Immunotherapy is making headlines for saving the lives of hundreds of cancer patients including former President Jimmy Carter. But many of these therapies, only work for a small portion of people who have a specific molecule called PDL1 in their cancer makeup.
UCF College of Medicine cancer researcher Dr. Alicja Copik has just discovered a way to make that therapy viable to thousands by using the body’s own natural killer (NK) cells in a new way. Her findings were recently published in OncoImmunology.
NK cells are part of the body’s defense system and act as an army to protect us from invaders like viruses and infections. Copik has discovered a way to make NK cells even more powerful – by stimulating them with nanoparticles that multiply them and heighten their killing ability. Her technology has been licensed and is now progressing to clinical trials as a therapy for leukemia and later for other cancers.
“Cancer is a very smart enemy. That’s why we have to use so many tools to fight it.”
In her latest study, Copik discovered that her energized NK cells do even more. They change the cellular makeup of tumors – especially the molecular defenses cancers use to protect themselves from the body’s immune system. “Cancer is a very smart enemy,” Copik says. “That’s why we have to use so many tools to fight it.”

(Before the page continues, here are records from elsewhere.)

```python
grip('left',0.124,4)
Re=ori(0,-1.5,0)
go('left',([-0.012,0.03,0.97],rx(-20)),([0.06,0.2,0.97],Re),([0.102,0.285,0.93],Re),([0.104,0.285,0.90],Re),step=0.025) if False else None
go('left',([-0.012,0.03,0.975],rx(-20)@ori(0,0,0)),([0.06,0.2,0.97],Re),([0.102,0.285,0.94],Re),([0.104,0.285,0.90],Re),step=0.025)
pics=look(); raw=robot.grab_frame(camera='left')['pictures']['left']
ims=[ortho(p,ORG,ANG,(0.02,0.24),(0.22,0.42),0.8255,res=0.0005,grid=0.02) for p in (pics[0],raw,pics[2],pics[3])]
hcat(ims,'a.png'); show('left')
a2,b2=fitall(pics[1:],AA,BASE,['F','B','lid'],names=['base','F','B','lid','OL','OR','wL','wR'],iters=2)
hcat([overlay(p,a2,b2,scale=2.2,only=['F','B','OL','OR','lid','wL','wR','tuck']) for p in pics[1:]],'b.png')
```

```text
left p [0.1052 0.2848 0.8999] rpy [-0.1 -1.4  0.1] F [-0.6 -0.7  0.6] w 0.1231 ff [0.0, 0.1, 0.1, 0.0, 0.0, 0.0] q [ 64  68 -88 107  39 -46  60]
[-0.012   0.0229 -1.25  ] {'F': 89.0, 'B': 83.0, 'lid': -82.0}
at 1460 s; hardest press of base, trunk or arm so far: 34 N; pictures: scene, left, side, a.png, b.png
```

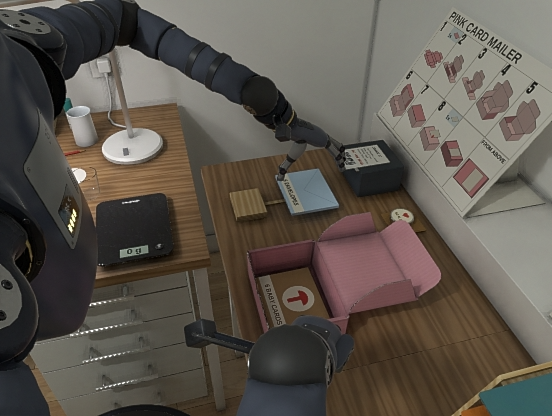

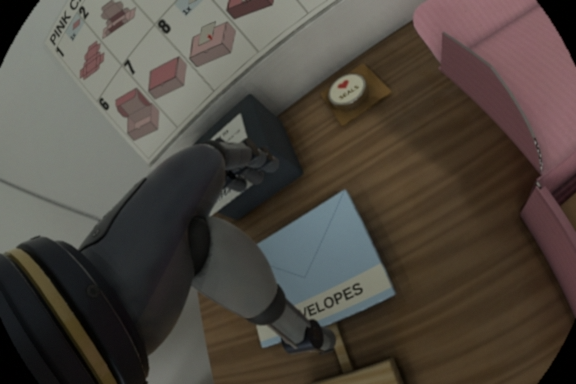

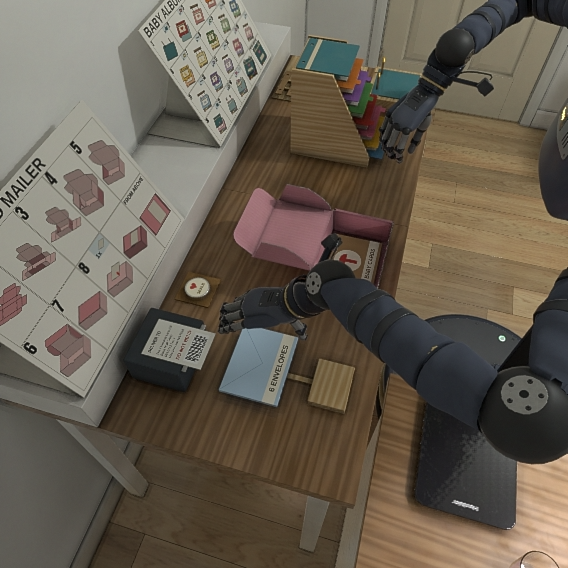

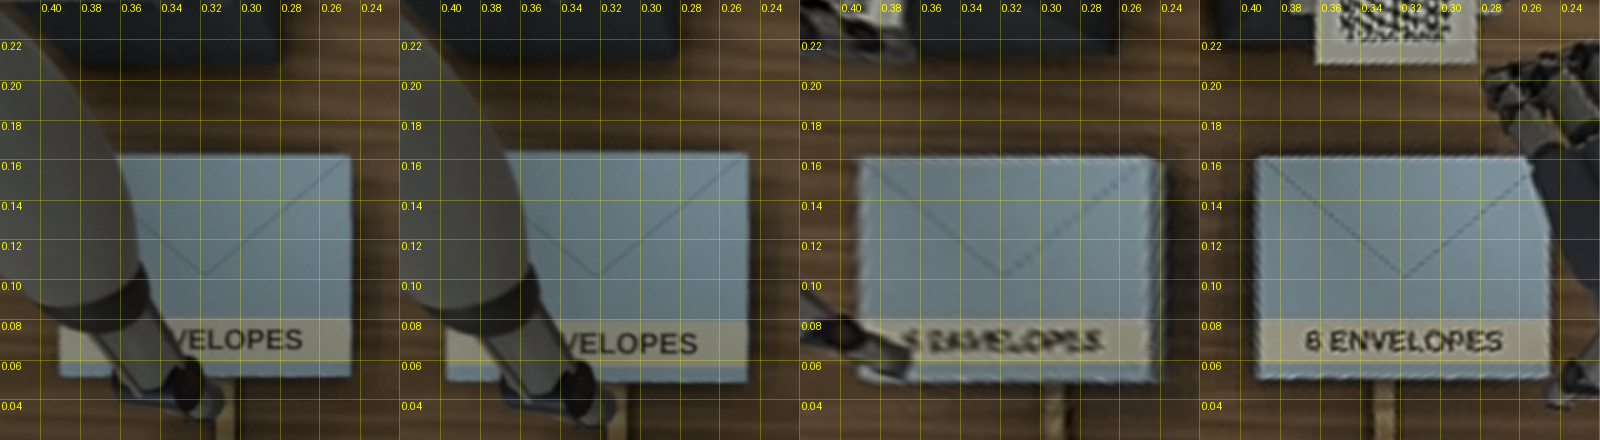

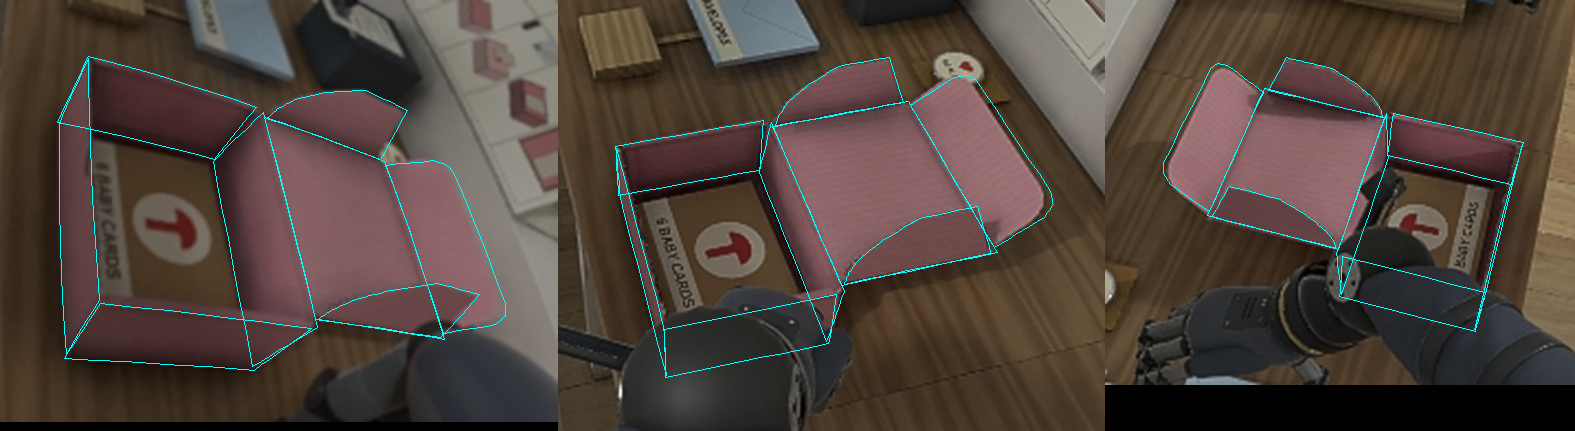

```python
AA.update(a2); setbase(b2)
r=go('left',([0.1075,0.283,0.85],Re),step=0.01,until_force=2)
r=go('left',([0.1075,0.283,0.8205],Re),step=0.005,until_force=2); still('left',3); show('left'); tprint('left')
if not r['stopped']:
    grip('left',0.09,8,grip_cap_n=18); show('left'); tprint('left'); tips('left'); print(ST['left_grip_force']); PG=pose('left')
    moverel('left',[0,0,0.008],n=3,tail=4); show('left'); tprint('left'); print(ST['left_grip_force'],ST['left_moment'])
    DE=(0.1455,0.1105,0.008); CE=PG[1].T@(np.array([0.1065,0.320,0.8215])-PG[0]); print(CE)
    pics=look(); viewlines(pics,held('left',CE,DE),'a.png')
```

Here’s what her research has uncovered:
For a malignant tumor to survive, cancers can place a protein molecule called PDL1 on their cells. The molecule tells the body’s immune system, “I’m one of your own cells, so don’t eat me” Copik says humorously. For patients with PDL1 on their cancers, new immunotherapy drugs use an antibody that blocks the PDL1 protection, allowing the body’s immune system to kill the cancer. These drugs have been very successful – even in stopping Stage 4, metastatic cancer and leading to long-lasting remissions– but only for patients whose tumors test positive for PDL1. Only 15 to 30 percent of patients – depending on the cancer – have PDL1 on their cancer cells.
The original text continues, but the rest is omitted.